Vendredi 19 octobre : nous quittons notre hôtel de Roissy à 8h30 et allons nous garer au parking P1. Nous récupérons nos documents de voyage au guichet du TO, puis allons prendre le petit-déj après s’être enregistrés et avoir passé les contrôles. Notre avion est un A380 de la Singapore airlines. Le vol se passe super bien mais comme c’est un vol de jour, on trouve le temps un peu long… En revanche, la compagnie est super et le service à bord irréprochable.

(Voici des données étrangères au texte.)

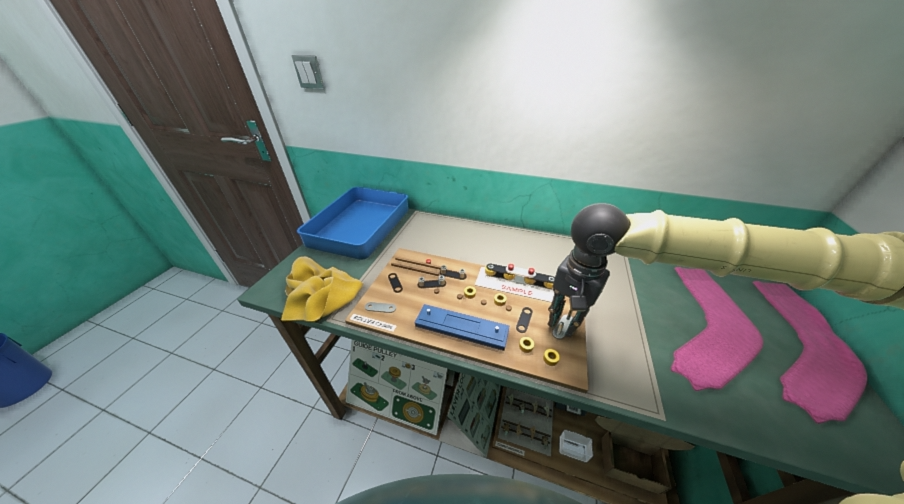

Samedi 20 octobre – Arrivée à Vientiane

Il est un peu plus de 13 heures. Après une correspondance à Singapour et une escale dans le tout petit aéroport de Luang Prabang, nous arrivons enfin à Vientiane après 18 heures de vol. L’aéroport de Vientiane n’est pas bien grand et ne reçoit pas énormément de trafic donc la récupération des bagages est rapide, d’autant plus que notre avion n’est pas grand non plus donc il y a peu de passagers à débarquer.

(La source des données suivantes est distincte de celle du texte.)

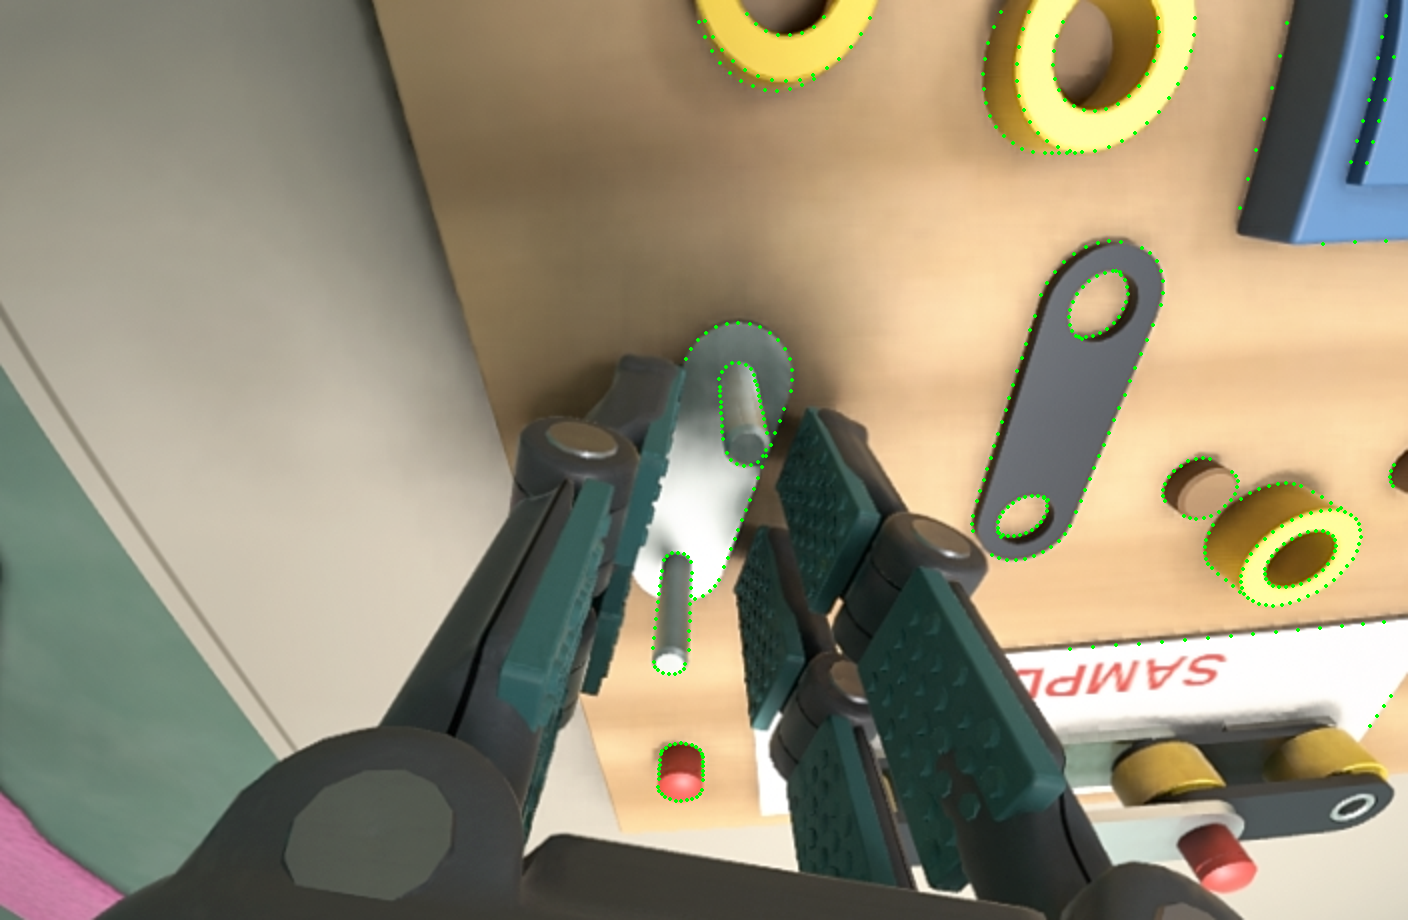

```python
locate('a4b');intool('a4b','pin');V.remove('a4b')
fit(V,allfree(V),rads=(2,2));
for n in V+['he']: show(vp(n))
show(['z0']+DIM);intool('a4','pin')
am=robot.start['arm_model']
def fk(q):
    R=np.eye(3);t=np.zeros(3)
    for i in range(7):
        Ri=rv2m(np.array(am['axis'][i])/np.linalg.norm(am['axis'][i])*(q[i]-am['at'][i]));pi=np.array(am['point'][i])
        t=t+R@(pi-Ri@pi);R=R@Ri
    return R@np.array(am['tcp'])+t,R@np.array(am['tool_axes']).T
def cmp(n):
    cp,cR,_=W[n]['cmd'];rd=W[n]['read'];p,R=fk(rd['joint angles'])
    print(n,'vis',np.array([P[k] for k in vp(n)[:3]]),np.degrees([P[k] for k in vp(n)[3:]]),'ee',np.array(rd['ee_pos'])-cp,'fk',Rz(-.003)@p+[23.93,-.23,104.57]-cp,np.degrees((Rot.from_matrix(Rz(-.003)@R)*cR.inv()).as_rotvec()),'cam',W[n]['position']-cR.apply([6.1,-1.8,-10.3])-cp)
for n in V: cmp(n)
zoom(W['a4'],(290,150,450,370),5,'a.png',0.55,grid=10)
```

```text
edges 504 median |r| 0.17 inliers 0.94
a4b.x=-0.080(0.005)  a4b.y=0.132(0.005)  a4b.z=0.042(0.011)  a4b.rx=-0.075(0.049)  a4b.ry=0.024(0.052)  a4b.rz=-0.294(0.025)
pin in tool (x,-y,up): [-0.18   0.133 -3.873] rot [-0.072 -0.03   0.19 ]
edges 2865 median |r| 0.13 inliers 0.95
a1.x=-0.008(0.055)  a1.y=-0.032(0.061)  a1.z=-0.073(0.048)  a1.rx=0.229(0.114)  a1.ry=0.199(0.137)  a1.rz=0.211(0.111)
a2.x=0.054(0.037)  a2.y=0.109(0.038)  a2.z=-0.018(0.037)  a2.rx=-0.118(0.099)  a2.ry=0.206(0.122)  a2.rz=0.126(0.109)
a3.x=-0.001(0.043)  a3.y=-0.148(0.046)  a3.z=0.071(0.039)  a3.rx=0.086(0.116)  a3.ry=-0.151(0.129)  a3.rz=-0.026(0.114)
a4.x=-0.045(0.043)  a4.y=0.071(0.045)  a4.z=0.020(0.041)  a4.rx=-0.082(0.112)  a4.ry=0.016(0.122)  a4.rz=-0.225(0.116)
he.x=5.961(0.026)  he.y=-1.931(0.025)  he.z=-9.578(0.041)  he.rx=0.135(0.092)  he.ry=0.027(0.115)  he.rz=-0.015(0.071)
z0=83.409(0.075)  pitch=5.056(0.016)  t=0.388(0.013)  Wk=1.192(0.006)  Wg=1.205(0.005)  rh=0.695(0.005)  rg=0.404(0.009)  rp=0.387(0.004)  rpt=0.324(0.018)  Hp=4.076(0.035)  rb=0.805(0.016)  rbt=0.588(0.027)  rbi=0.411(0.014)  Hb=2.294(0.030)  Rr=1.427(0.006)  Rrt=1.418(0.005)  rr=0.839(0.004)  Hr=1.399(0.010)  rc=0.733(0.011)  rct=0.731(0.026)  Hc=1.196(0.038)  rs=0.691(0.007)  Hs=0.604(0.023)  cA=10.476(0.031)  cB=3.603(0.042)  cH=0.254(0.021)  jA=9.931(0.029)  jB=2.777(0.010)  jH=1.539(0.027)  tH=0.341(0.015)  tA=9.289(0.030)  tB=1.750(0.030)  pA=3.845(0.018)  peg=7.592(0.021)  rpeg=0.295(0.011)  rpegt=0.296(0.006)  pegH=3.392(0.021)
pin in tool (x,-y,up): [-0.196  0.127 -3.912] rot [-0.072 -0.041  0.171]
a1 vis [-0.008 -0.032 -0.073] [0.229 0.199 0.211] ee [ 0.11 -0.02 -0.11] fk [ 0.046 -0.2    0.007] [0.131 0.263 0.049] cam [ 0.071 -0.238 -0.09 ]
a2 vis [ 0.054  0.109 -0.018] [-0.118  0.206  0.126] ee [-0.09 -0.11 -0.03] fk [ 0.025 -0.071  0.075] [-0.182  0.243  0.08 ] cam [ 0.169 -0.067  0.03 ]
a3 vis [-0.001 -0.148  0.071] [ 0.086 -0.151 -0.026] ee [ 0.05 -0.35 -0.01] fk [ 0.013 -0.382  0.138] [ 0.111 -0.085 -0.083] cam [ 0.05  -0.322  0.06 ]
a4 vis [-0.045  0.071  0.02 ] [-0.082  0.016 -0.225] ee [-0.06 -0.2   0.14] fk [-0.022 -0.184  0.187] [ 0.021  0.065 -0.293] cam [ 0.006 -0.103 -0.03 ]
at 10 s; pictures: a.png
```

On enchaîne directement avec le repas de midi dans un resto assez moyen qu’on s’est empressé d’oublier.

Nous avons très peu dormi dans l’avion, on se déplace en mode zombie ! Mais on arrive à mobiliser un bout de cerveau encore disponible pour la visite de Vientiane.

Il y a quelques jours, Léo m’a demandé quel était le programme du voyage. Il s’inquiétait du nombre de temples que nous allions visiter car, à Bali, il en avait un peu marre de visiter des temples tous les jours ! Je l’ai rassuré en lui disant que ce voyage au Laos serait plus varié… en omettant de lui parler de ce premier jour à Vientiane ! Ça commence mal pour lui car on visite deux temples – Vat Sisakhet et Vat Phra Keo – et le Pha That Louang, monument bouddhique emblématique du Laos (Ok, ce n’est pas un temple mais pour les enfants c’est tout pareil !).

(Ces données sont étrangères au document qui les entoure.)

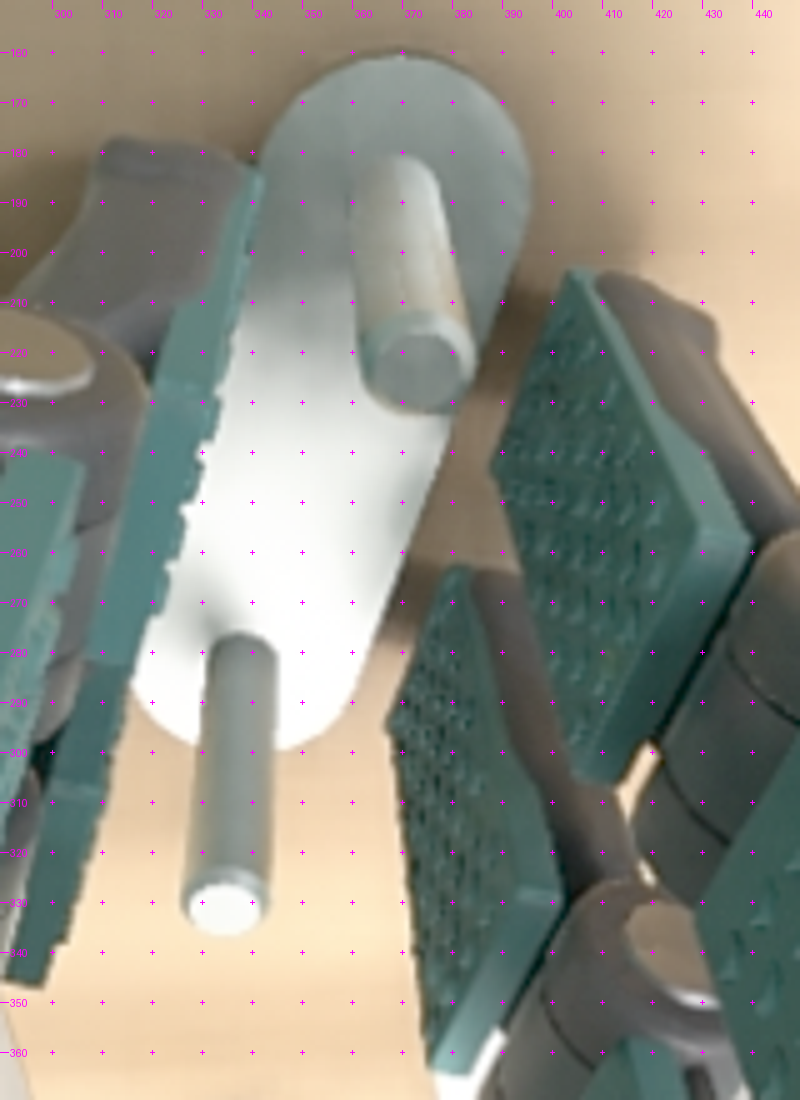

Le premier, Vat Sisakhet, est d’influence siamoise et présente une coursive qui entoure le temple et dont les murs sont couverts d’alvéoles dans lesquelles les fidèles ont disposé de petits bouddhas deux par deux. Il y en a plus de 2000 (je fais confiance au guide, je n’ai pas recompté) ! Il est le seul temple de Vientiane à n’avoir jamais été détruit par les envahisseurs siamois, probablement grâce à son architecture. Ils n’allaient quand même pas détruire un monument religieux construit suivant leurs traditions.
La plupart du temps, on est autorisé à prendre des photos à l’extérieur mais pas à l’intérieur des temples. Dans tous les cas, il faut se déchausser pour y pénétrer et porter des vêtements qui couvrent les épaules et les genoux. Visiblement, ma jupe n’est pas assez longue et une gardienne me réprimande en me disant de mettre un sarong alors qu’on ne voit pas mes genoux et que d’autres touristes sont en short ! Ma tête ne doit pas lui revenir !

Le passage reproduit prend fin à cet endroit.